I had this same question too and had a hard time tracing the complexities. This led me to visualize the code using matplotlib.pyplot;

The code snippet is shown below

result=[]
import matplotlib.pyplot as plt
import math
x=list(range(1,11))
def permutations(iterable, r=None): 
    count=0
    global result
    pool = tuple(iterable)
    n = len(pool)
    r = n if r is None else r
    if r > n:
        return
    indices = list(range(n))
    cycles = list(range(n, n-r, -1))
    yield tuple(pool[i] for i in indices[:r])
    while n:
        for i in reversed(range(r)):
            count+=1
            cycles[i] -= 1
            if cycles[i] == 0:
                indices[i:] = indices[i+1:] + indices[i:i+1]
                cycles[i] = n - i
            else:
                j = cycles[i]
                indices[i], indices[-j] = indices[-j], indices[i]
                yield tuple(pool[i] for i in indices[:r])
                break
        else:
            resulte.append(count)
            return
for j in x:
    for i in permutations(range(j)):
        continue

x=list(range(1,11))
plt.plot(x,result)

Time Complexity graph for itertools.permutation

From the graph, it is observed that the time complexity is O(n!) where n=Input Size

I would say it is θ[r (n choose r)], the n choose r part is the number of times the generator has to yield and also the number of times the outer while iterates.
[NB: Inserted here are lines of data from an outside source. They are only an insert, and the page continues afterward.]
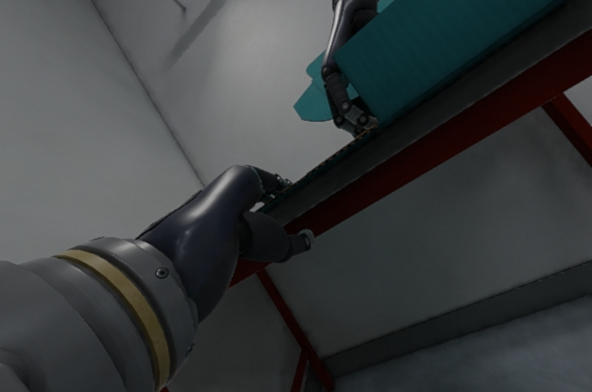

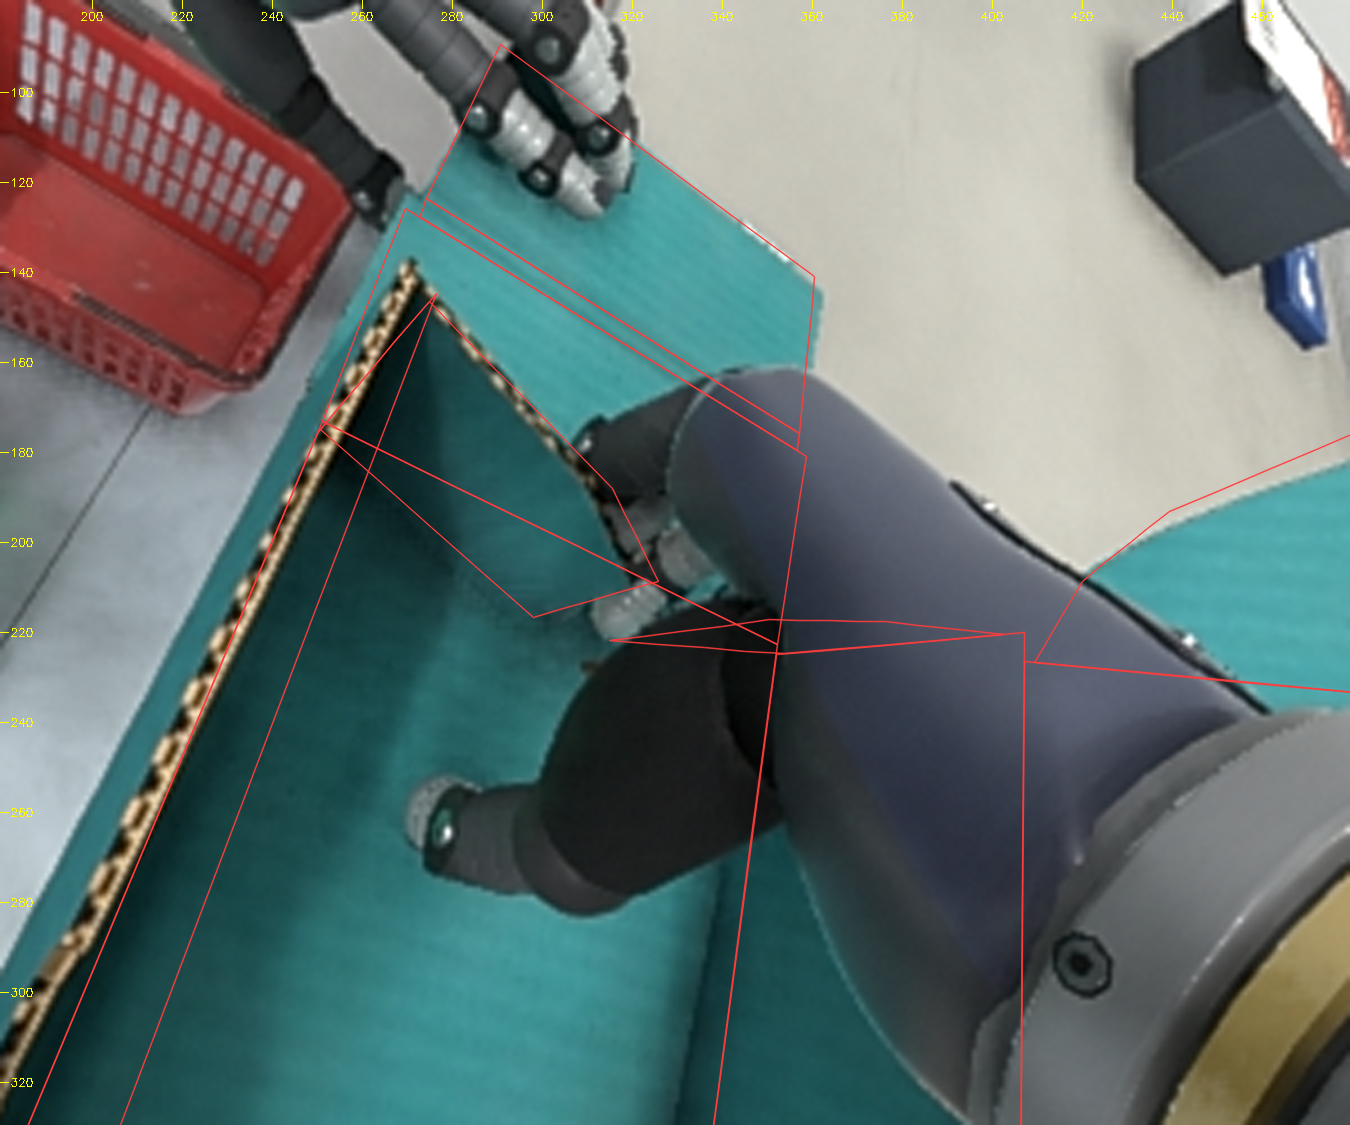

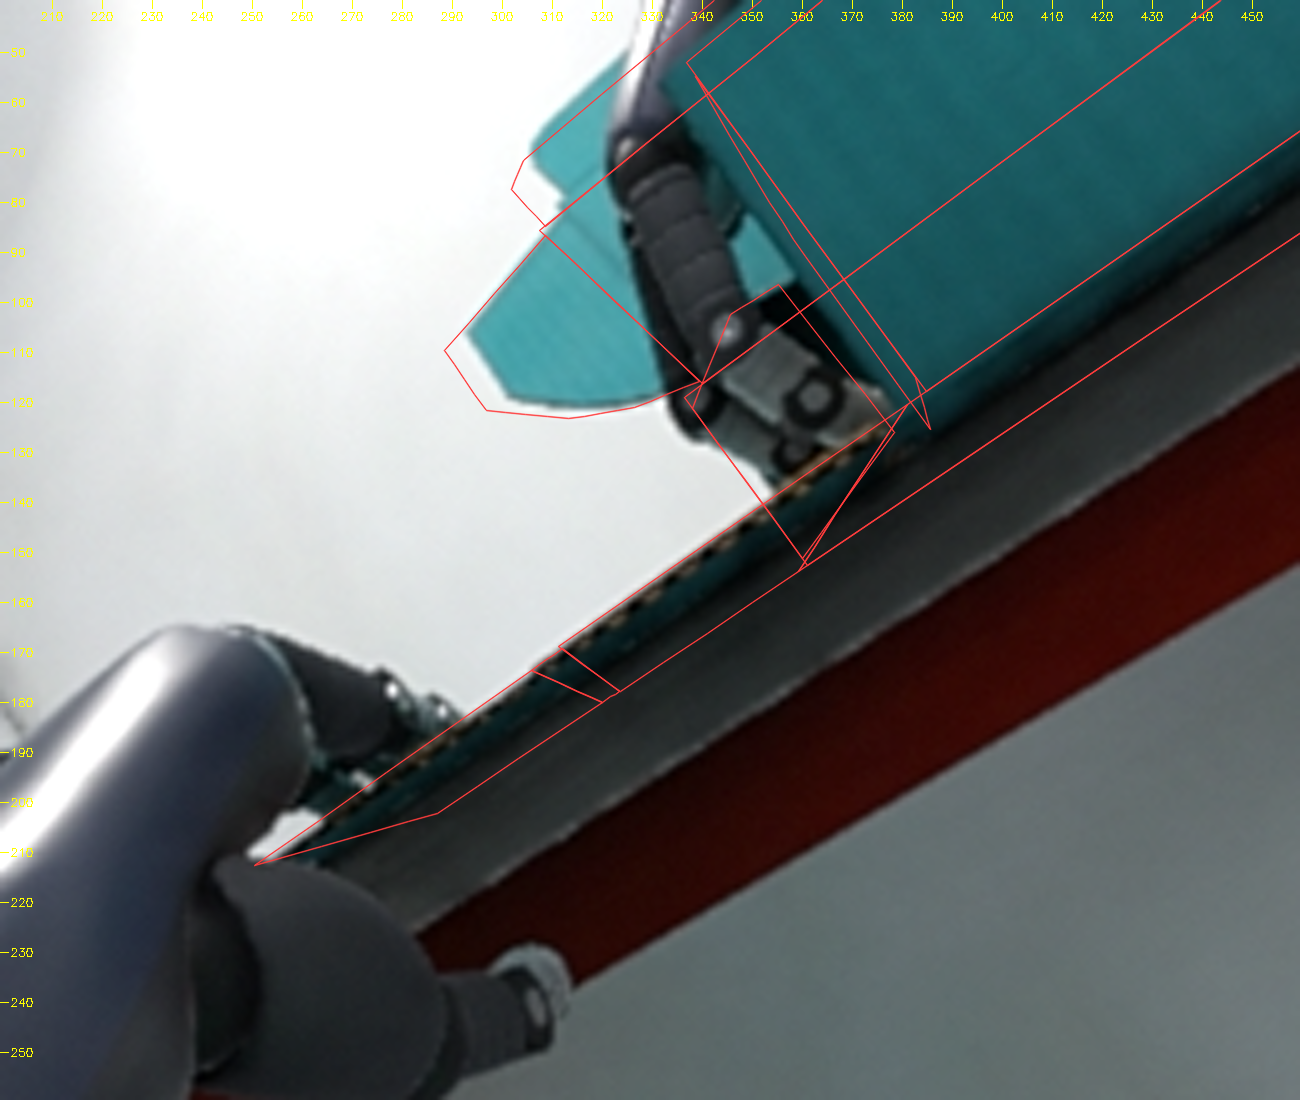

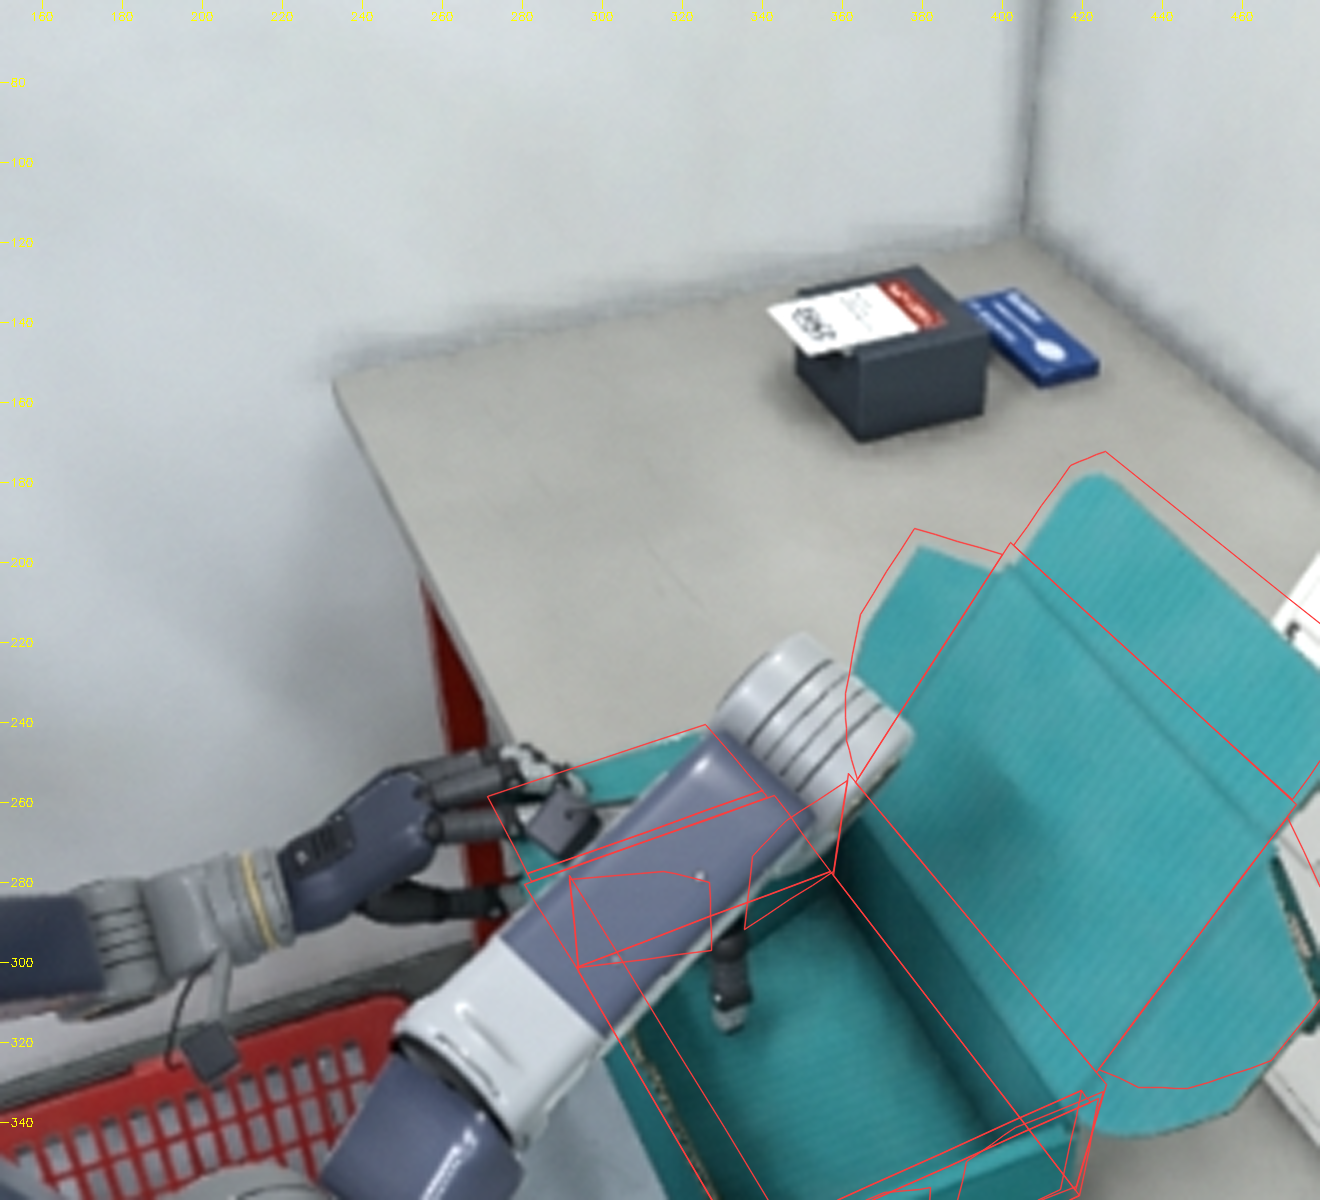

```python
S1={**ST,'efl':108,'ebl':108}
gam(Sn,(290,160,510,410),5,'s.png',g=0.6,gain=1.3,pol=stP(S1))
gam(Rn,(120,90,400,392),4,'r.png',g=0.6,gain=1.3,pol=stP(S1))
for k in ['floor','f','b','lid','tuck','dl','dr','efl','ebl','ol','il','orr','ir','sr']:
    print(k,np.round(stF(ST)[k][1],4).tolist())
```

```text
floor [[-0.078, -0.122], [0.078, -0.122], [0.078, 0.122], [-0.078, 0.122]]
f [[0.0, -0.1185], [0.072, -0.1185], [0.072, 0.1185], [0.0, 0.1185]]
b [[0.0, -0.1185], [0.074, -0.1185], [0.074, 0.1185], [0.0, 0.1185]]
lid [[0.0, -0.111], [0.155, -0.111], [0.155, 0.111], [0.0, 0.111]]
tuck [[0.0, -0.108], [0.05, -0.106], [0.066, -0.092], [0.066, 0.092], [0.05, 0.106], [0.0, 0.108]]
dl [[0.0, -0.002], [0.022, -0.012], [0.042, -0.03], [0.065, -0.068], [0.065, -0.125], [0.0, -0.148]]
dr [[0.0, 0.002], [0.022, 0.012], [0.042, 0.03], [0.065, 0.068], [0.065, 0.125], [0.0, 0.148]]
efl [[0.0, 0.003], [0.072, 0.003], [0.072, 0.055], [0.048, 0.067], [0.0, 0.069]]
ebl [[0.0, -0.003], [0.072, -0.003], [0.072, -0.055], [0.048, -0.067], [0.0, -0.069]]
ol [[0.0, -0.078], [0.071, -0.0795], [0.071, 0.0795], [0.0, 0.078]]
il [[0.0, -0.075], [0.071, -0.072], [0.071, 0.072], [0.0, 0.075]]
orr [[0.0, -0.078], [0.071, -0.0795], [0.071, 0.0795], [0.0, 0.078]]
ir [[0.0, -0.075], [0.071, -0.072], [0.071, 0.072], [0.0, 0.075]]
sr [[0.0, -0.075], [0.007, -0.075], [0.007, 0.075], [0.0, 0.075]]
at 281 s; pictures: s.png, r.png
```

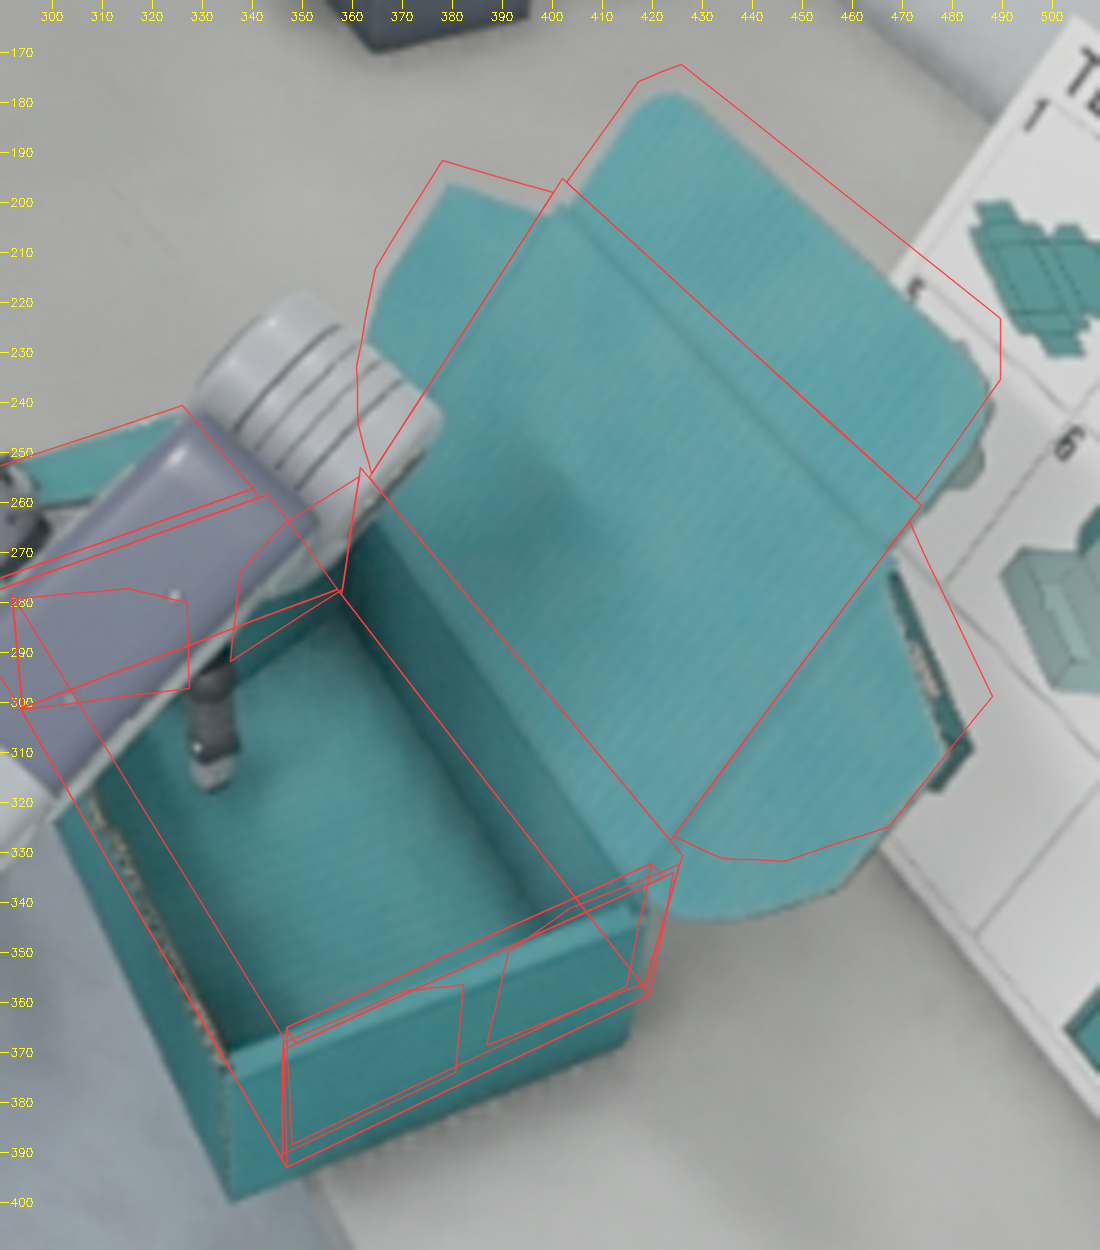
In each iteration at least the output tuple of length r needs to be generated, which gives the additional factor r. The other inner loops will be O(r) per outer iteration as well.

This is assuming that the tuple generation is actually O(r) and that the list get/set are indeed O(1) at least on average given the particular access pattern in the algorithm. If this is not the case, then still Ω[r (n choose r)] though.

As usual in this kind of analysis I assumed all integer operations to be O(1) even if their size is not bounded.